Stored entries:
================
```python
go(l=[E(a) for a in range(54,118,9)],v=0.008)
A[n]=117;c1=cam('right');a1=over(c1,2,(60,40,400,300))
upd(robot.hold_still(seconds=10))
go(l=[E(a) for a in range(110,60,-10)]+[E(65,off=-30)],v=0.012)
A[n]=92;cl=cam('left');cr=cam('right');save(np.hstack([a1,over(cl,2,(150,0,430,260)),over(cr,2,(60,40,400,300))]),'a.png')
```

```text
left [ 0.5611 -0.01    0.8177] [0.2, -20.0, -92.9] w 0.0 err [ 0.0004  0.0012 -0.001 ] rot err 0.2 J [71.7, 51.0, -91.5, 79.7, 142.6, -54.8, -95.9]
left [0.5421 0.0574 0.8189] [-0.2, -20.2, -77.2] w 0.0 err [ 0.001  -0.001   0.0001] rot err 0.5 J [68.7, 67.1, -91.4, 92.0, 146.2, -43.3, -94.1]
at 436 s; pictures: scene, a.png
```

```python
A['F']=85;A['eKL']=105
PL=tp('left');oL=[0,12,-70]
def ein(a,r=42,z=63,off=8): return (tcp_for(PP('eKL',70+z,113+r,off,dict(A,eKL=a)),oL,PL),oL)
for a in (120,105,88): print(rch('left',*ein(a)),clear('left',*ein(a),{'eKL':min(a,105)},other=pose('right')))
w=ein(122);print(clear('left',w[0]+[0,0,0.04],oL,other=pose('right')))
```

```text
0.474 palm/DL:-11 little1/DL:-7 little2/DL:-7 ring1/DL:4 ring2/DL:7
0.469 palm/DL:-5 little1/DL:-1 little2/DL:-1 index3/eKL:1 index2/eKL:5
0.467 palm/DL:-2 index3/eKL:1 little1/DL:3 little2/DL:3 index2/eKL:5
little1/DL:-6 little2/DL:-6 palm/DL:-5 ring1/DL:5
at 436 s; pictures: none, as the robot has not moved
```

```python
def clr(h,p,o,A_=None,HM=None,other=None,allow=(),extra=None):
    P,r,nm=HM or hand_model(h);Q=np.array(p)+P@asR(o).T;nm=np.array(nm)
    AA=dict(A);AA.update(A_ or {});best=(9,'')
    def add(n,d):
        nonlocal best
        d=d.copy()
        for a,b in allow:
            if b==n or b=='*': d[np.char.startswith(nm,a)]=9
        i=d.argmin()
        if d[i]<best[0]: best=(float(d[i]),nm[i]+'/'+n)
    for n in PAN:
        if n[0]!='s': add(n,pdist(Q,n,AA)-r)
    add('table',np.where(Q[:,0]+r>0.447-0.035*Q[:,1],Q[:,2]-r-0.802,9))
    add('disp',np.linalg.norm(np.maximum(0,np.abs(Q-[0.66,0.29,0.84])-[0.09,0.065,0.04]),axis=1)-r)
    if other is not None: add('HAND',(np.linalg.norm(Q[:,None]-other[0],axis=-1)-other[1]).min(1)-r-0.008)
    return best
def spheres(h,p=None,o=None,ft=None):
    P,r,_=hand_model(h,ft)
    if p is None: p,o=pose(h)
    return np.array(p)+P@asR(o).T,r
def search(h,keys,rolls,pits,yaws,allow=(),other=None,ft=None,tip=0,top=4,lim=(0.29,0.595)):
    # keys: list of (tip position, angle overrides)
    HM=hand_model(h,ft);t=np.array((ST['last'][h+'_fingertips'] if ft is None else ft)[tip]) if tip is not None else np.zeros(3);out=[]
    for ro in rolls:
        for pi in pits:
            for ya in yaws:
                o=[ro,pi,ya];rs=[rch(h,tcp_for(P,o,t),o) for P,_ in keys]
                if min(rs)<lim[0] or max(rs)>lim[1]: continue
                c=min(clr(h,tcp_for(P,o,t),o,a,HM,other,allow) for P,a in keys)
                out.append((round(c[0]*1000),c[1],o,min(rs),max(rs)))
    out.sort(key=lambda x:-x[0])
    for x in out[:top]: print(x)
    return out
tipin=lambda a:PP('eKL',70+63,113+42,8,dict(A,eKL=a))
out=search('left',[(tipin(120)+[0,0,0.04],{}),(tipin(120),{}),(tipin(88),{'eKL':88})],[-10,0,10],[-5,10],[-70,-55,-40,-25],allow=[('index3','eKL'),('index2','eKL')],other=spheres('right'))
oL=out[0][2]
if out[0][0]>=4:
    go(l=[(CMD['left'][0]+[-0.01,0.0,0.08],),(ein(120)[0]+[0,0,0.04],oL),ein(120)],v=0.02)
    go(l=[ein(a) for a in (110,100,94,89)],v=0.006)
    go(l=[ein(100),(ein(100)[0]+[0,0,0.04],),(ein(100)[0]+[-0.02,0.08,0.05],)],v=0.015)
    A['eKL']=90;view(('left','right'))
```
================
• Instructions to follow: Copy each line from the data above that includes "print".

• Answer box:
for a in (120,105,88): print(rch('left',*ein(a)),clear('left',*ein(a),{'eKL':min(a,105)},other=pose('right')))
w=ein(122);print(clear('left',w[0]+[0,0,0.04],oL,other=pose('right')))
    for x in out[:top]: print(x)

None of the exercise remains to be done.